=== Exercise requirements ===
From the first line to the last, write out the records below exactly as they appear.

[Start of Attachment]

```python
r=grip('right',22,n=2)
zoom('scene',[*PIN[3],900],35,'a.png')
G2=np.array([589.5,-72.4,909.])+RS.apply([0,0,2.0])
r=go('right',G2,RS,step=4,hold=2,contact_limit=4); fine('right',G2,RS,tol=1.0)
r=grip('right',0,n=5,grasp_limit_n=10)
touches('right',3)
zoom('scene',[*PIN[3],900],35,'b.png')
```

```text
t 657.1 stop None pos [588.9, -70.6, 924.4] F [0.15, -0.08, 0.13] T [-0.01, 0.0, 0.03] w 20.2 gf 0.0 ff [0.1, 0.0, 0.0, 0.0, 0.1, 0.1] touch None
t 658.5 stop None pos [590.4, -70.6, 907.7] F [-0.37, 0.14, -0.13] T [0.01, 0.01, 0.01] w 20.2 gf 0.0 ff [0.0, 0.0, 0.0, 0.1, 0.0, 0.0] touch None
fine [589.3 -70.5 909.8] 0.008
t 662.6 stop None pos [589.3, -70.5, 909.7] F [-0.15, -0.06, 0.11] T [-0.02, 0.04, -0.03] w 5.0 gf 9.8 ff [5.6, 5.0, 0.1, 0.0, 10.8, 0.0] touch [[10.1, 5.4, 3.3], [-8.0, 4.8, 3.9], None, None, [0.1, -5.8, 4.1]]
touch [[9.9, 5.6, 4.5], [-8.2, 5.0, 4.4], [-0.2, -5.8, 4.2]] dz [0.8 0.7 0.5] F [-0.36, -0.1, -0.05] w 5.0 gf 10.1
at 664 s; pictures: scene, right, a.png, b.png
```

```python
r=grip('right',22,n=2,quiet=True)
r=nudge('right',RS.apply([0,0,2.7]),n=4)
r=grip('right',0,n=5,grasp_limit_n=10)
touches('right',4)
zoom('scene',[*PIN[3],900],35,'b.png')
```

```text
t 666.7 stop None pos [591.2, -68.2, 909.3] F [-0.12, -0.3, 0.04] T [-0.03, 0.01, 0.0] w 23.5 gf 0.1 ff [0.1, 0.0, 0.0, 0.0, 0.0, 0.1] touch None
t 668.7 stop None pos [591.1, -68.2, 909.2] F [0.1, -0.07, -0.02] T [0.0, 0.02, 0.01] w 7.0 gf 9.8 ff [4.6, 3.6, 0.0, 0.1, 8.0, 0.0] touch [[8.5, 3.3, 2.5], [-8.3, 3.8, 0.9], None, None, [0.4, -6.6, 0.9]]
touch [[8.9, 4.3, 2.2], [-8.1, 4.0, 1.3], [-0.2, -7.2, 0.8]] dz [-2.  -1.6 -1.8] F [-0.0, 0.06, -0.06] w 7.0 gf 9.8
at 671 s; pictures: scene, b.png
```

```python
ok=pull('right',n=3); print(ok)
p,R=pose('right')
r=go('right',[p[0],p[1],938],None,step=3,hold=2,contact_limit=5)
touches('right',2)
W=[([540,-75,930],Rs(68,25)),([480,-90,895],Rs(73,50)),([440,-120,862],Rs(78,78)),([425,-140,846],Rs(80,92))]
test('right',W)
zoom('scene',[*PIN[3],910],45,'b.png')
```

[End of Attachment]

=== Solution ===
```python
r=grip('right',22,n=2)
zoom('scene',[*PIN[3],900],35,'a.png')
G2=np.array([589.5,-72.4,909.])+RS.apply([0,0,2.0])
r=go('right',G2,RS,step=4,hold=2,contact_limit=4); fine('right',G2,RS,tol=1.0)
r=grip('right',0,n=5,grasp_limit_n=10)
touches('right',3)
zoom('scene',[*PIN[3],900],35,'b.png')
```

```text
t 657.1 stop None pos [588.9, -70.6, 924.4] F [0.15, -0.08, 0.13] T [-0.01, 0.0, 0.03] w 20.2 gf 0.0 ff [0.1, 0.0, 0.0, 0.0, 0.1, 0.1] touch None
t 658.5 stop None pos [590.4, -70.6, 907.7] F [-0.37, 0.14, -0.13] T [0.01, 0.01, 0.01] w 20.2 gf 0.0 ff [0.0, 0.0, 0.0, 0.1, 0.0, 0.0] touch None
fine [589.3 -70.5 909.8] 0.008
t 662.6 stop None pos [589.3, -70.5, 909.7] F [-0.15, -0.06, 0.11] T [-0.02, 0.04, -0.03] w 5.0 gf 9.8 ff [5.6, 5.0, 0.1, 0.0, 10.8, 0.0] touch [[10.1, 5.4, 3.3], [-8.0, 4.8, 3.9], None, None, [0.1, -5.8, 4.1]]
touch [[9.9, 5.6, 4.5], [-8.2, 5.0, 4.4], [-0.2, -5.8, 4.2]] dz [0.8 0.7 0.5] F [-0.36, -0.1, -0.05] w 5.0 gf 10.1
at 664 s; pictures: scene, right, a.png, b.png
```

```python
r=grip('right',22,n=2,quiet=True)
r=nudge('right',RS.apply([0,0,2.7]),n=4)
r=grip('right',0,n=5,grasp_limit_n=10)
touches('right',4)
zoom('scene',[*PIN[3],900],35,'b.png')
```

```text
t 666.7 stop None pos [591.2, -68.2, 909.3] F [-0.12, -0.3, 0.04] T [-0.03, 0.01, 0.0] w 23.5 gf 0.1 ff [0.1, 0.0, 0.0, 0.0, 0.0, 0.1] touch None
t 668.7 stop None pos [591.1, -68.2, 909.2] F [0.1, -0.07, -0.02] T [0.0, 0.02, 0.01] w 7.0 gf 9.8 ff [4.6, 3.6, 0.0, 0.1, 8.0, 0.0] touch [[8.5, 3.3, 2.5], [-8.3, 3.8, 0.9], None, None, [0.4, -6.6, 0.9]]
touch [[8.9, 4.3, 2.2], [-8.1, 4.0, 1.3], [-0.2, -7.2, 0.8]] dz [-2.  -1.6 -1.8] F [-0.0, 0.06, -0.06] w 7.0 gf 9.8
at 671 s; pictures: scene, b.png
```

```python
ok=pull('right',n=3); print(ok)
p,R=pose('right')
r=go('right',[p[0],p[1],938],None,step=3,hold=2,contact_limit=5)
touches('right',2)
W=[([540,-75,930],Rs(68,25)),([480,-90,895],Rs(73,50)),([440,-120,862],Rs(78,78)),([425,-140,846],Rs(80,92))]
test('right',W)
zoom('scene',[*PIN[3],910],45,'b.png')
```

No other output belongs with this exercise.